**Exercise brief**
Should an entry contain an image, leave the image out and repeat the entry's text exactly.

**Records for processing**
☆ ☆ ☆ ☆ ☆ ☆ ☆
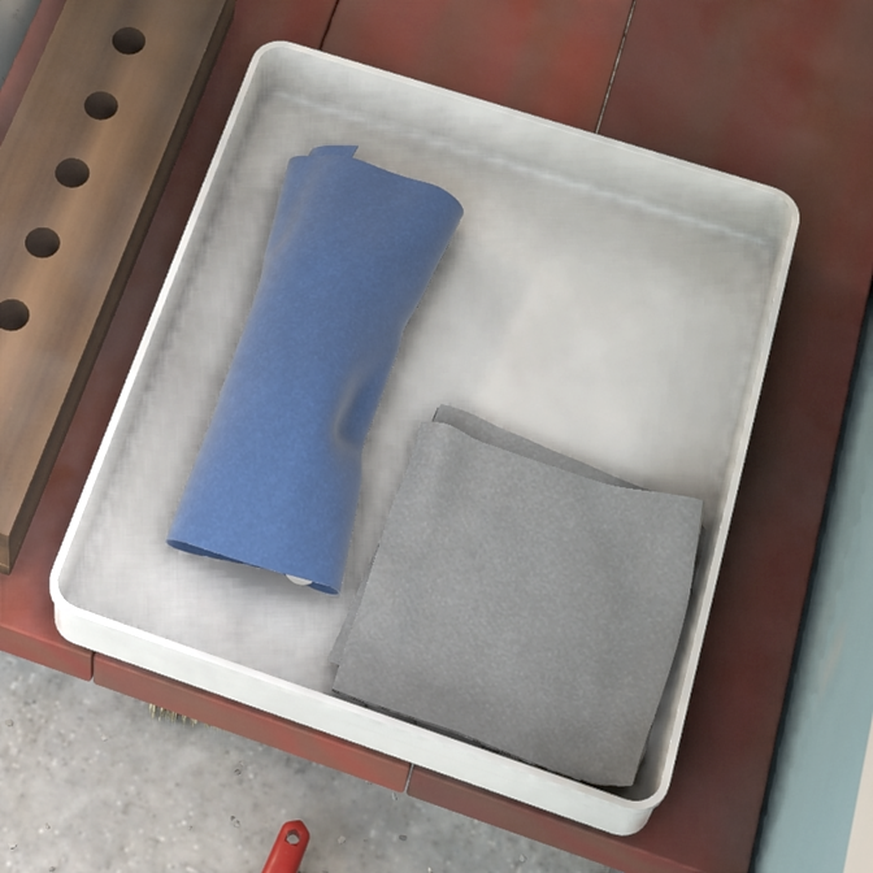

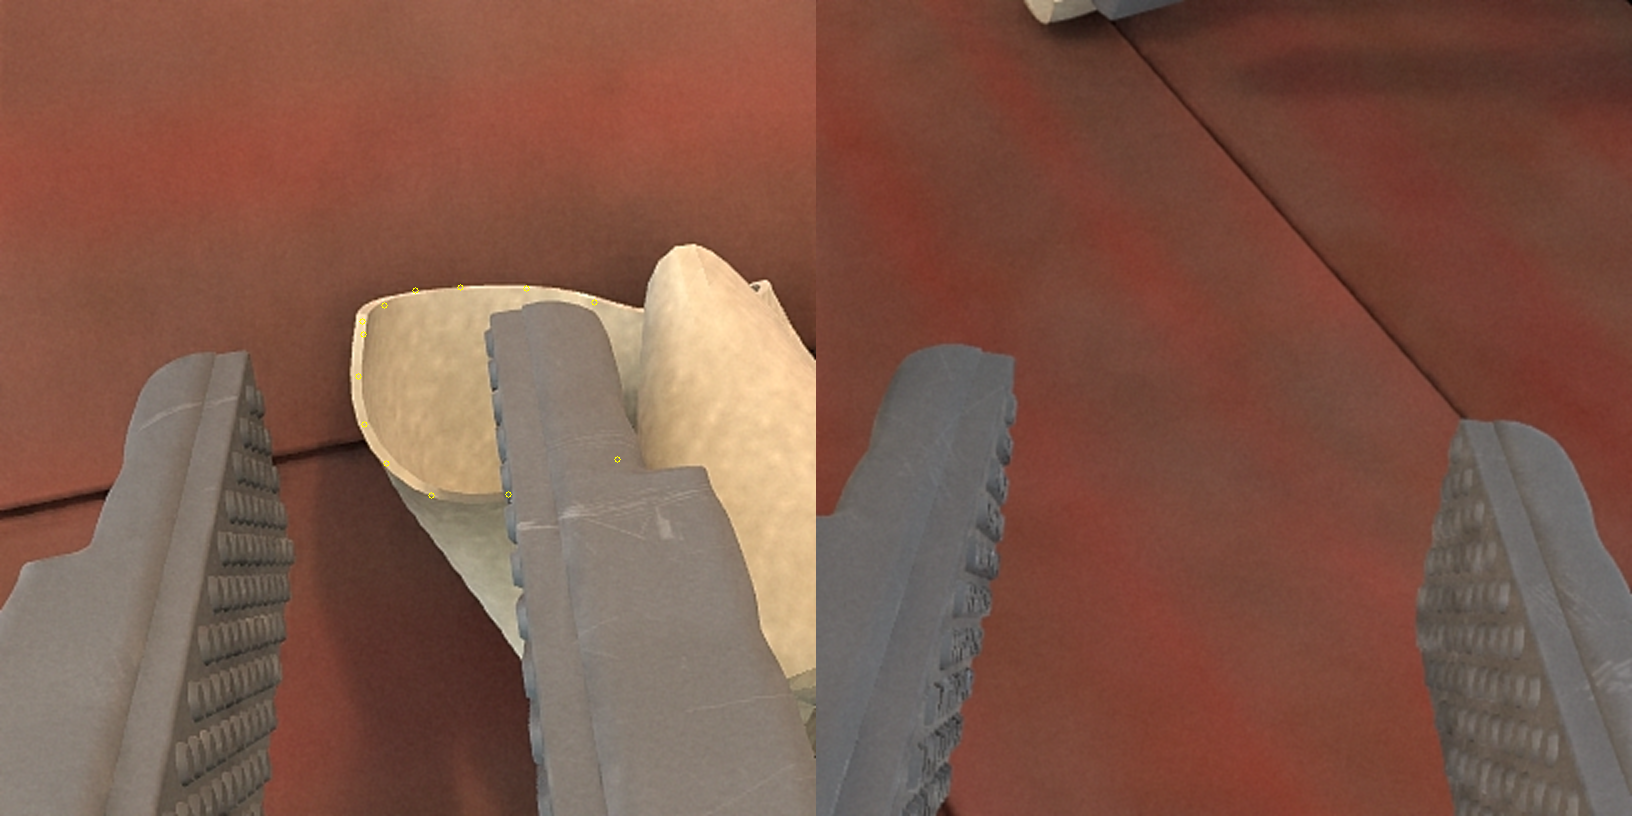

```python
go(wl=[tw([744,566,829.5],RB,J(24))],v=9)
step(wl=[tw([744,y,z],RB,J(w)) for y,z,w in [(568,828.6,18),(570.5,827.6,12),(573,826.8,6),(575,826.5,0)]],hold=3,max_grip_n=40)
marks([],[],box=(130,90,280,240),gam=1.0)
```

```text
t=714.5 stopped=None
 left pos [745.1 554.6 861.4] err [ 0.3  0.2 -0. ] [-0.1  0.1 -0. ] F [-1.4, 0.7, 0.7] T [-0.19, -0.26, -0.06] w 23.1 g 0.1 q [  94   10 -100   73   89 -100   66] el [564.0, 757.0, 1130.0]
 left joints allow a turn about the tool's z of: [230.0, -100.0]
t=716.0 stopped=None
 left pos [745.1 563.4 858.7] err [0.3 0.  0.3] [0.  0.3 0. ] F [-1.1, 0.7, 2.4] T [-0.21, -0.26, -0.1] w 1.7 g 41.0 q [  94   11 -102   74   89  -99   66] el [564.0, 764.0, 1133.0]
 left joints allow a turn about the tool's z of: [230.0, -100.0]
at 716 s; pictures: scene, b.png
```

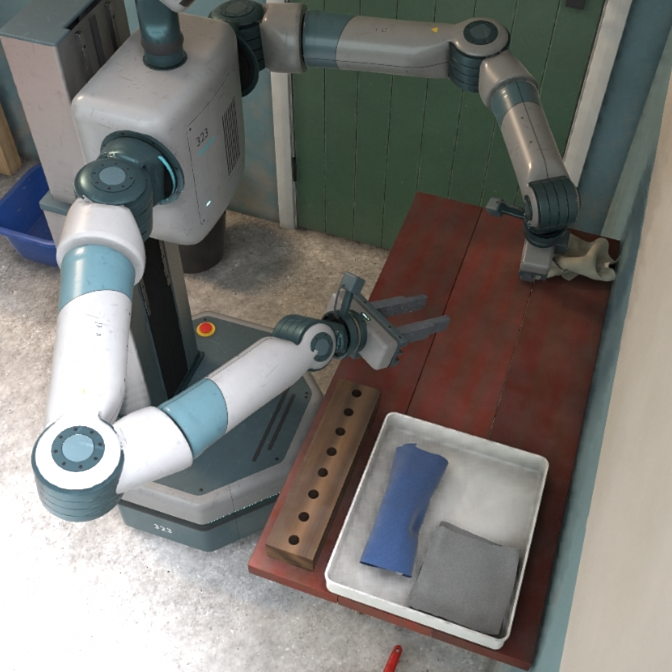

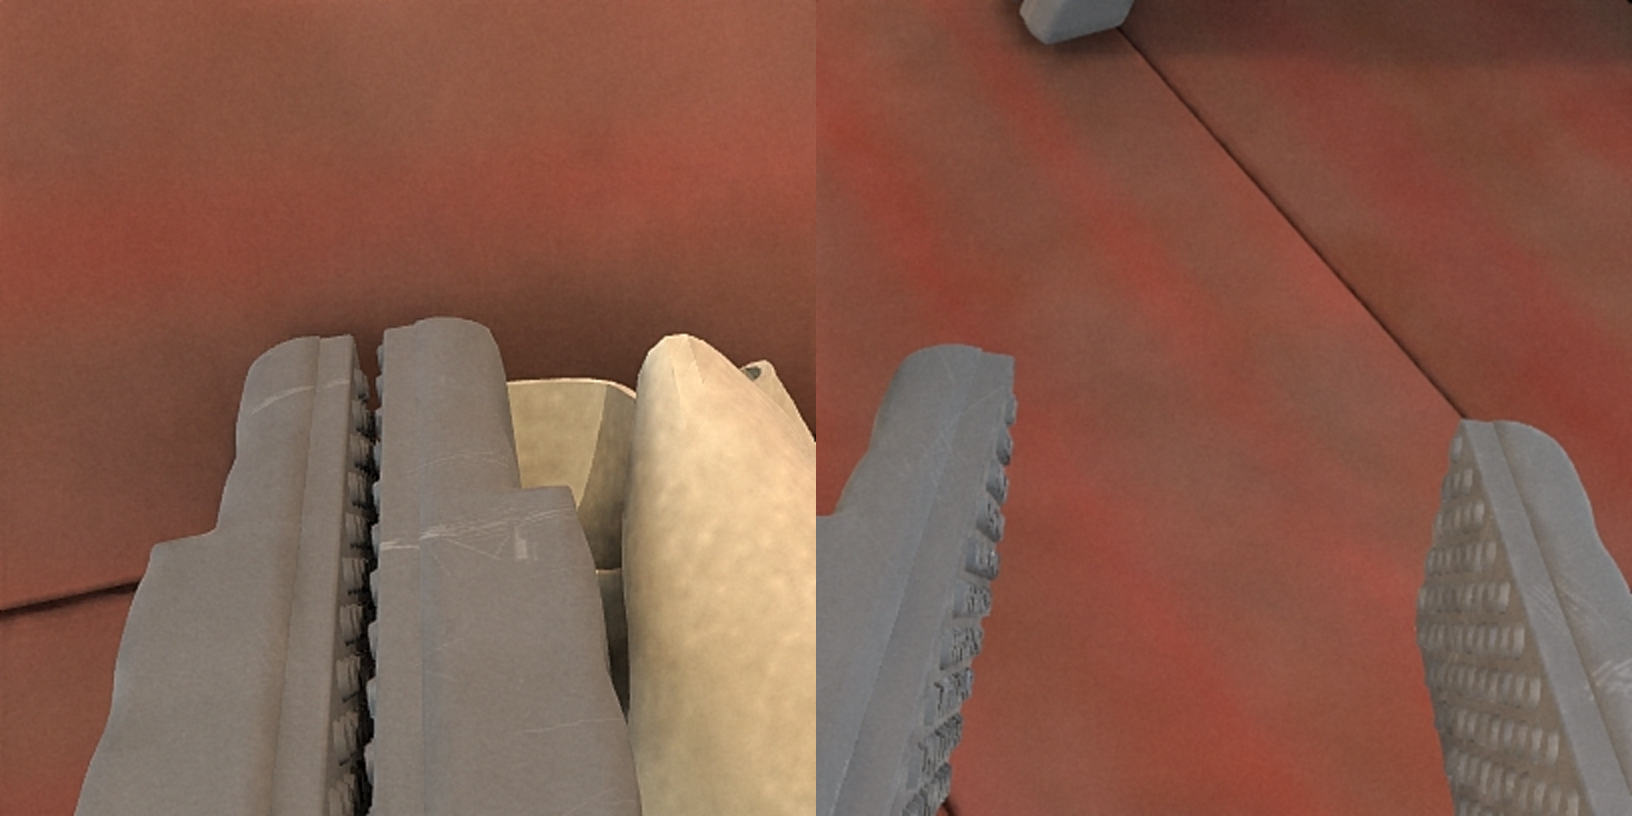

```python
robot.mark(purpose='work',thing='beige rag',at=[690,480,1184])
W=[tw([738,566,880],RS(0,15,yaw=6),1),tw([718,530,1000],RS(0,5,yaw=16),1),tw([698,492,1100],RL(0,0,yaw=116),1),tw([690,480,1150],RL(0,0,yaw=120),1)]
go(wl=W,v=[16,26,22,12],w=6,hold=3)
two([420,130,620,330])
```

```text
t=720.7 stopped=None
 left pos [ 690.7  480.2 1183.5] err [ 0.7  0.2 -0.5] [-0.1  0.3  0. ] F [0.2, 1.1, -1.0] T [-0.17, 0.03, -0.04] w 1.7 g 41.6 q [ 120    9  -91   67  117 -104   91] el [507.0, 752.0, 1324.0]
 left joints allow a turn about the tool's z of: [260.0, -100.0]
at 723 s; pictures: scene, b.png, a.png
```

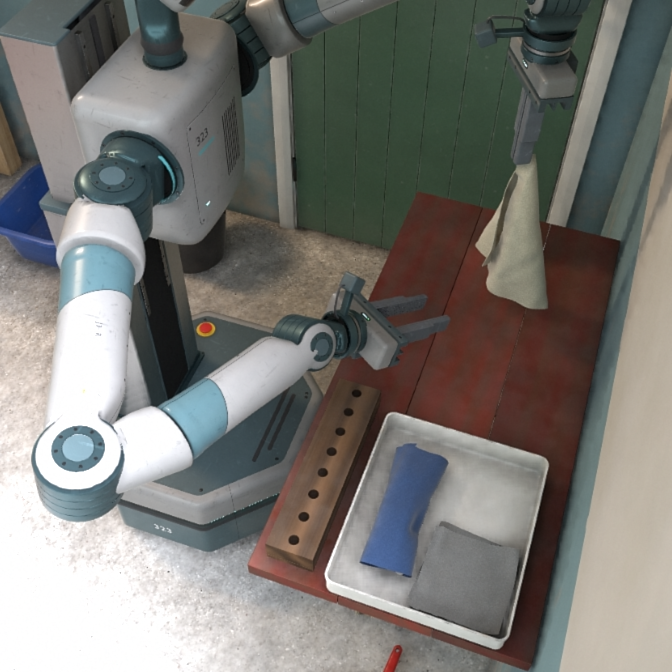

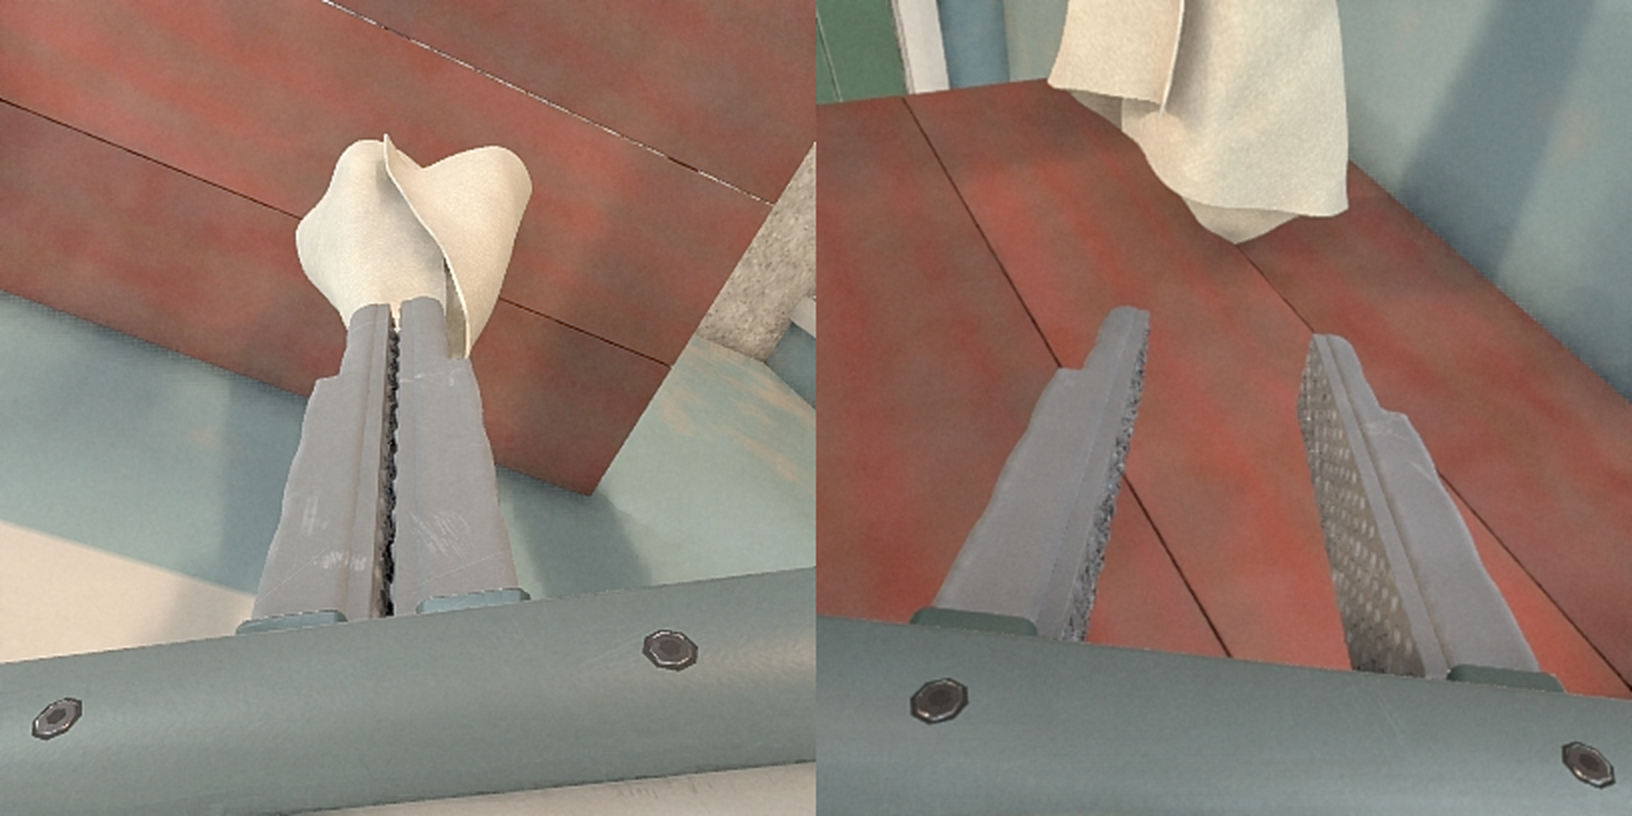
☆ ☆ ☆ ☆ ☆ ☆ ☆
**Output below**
```python
go(wl=[tw([744,566,829.5],RB,J(24))],v=9)
step(wl=[tw([744,y,z],RB,J(w)) for y,z,w in [(568,828.6,18),(570.5,827.6,12),(573,826.8,6),(575,826.5,0)]],hold=3,max_grip_n=40)
marks([],[],box=(130,90,280,240),gam=1.0)
```

```text
t=714.5 stopped=None
 left pos [745.1 554.6 861.4] err [ 0.3  0.2 -0. ] [-0.1  0.1 -0. ] F [-1.4, 0.7, 0.7] T [-0.19, -0.26, -0.06] w 23.1 g 0.1 q [  94   10 -100   73   89 -100   66] el [564.0, 757.0, 1130.0]
 left joints allow a turn about the tool's z of: [230.0, -100.0]
t=716.0 stopped=None
 left pos [745.1 563.4 858.7] err [0.3 0.  0.3] [0.  0.3 0. ] F [-1.1, 0.7, 2.4] T [-0.21, -0.26, -0.1] w 1.7 g 41.0 q [  94   11 -102   74   89  -99   66] el [564.0, 764.0, 1133.0]
 left joints allow a turn about the tool's z of: [230.0, -100.0]
at 716 s; pictures: scene, b.png
```



```python
robot.mark(purpose='work',thing='beige rag',at=[690,480,1184])
W=[tw([738,566,880],RS(0,15,yaw=6),1),tw([718,530,1000],RS(0,5,yaw=16),1),tw([698,492,1100],RL(0,0,yaw=116),1),tw([690,480,1150],RL(0,0,yaw=120),1)]
go(wl=W,v=[16,26,22,12],w=6,hold=3)
two([420,130,620,330])
```

```text
t=720.7 stopped=None
 left pos [ 690.7  480.2 1183.5] err [ 0.7  0.2 -0.5] [-0.1  0.3  0. ] F [0.2, 1.1, -1.0] T [-0.17, 0.03, -0.04] w 1.7 g 41.6 q [ 120    9  -91   67  117 -104   91] el [507.0, 752.0, 1324.0]
 left joints allow a turn about the tool's z of: [260.0, -100.0]
at 723 s; pictures: scene, b.png, a.png
```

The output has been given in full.